36. As regards the last limb of arguments of learned counsel for the appellant- Ravi Sheikhar that there is nothing on record to show that the appellant - Ravi Seikhar was aware of the fact that it was stolen property same is again devoid of any merit. It has come on record that pursuant to the disclosure statement made by the appellant- Rizwan and Afzal Hussain, they led the police party to the shop of the appellant- Ravi Seikhar at M/s. Sonam Jewellers, Jain Road, Near Satyam Public School, Uttam Nagar, New Delhi where the appellant- Ravi Seikhar was found present and recovery of five gold bangles and chain was effected from his shop. It is pertinent to note that the appellant has nowhere denied that said jewellery shop does not belong to him. His presence at the counter of the shop was also not denied. The recovery of stolen articles at his instance from the locker of shop shows his nexus with recovered jewellery articles. As per Section 114, Illustration (a) of the Evidence Act, a person who is in possession of stolen goods, is either the thief or receiver of stolen goods knowing them to be stolen unless he can account for his possession. Since the appellant - Ravi Seikhar was found in possession of five gold bangles and a gold chain belonging to the complainant, it was for him to explain as to how he came to possess them. He has not accounted for his possession of the jewellery articles which reflects his guilty mind.

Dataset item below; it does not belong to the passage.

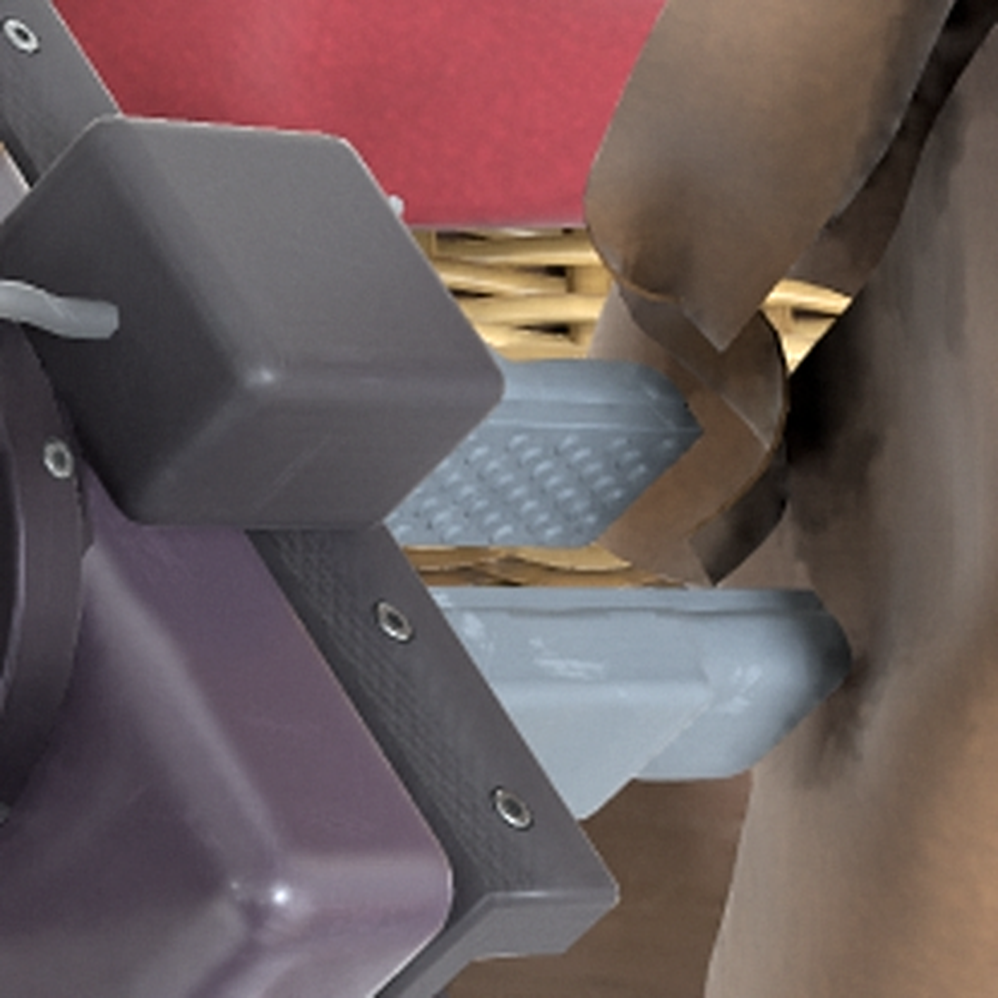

37. The identification of the appellants by complainant coupled with the recovery of stolen articles from their possession and identification of the same by the complainant is sufficient to establish the identity of all the appellants except the appellant - Ravi Seikhar as the robbers involved in the incident of robbery. Further the recovery of stolen articles belonging to the complainant immediately after the incident also proved that the appellant - Ravi Seikhar received the stolen goods knowing them to be stolen one. All the appellants were, therefore, rightly convicted by the learned Additional Sessions Judge by a well reasoned judgment as such no interference is called for.

38. Under the circumstances, all the appeals are dismissed. Since sentence of all the appellants was suspended and they were on bail, their bail bonds stand cancelled. They are directed to surrender forthwith, failing which the learned Trial Court to take appropriate action for getting them arrested for serving the remainder period of their sentence.

Trial Court record be returned along with a copy of this judgment.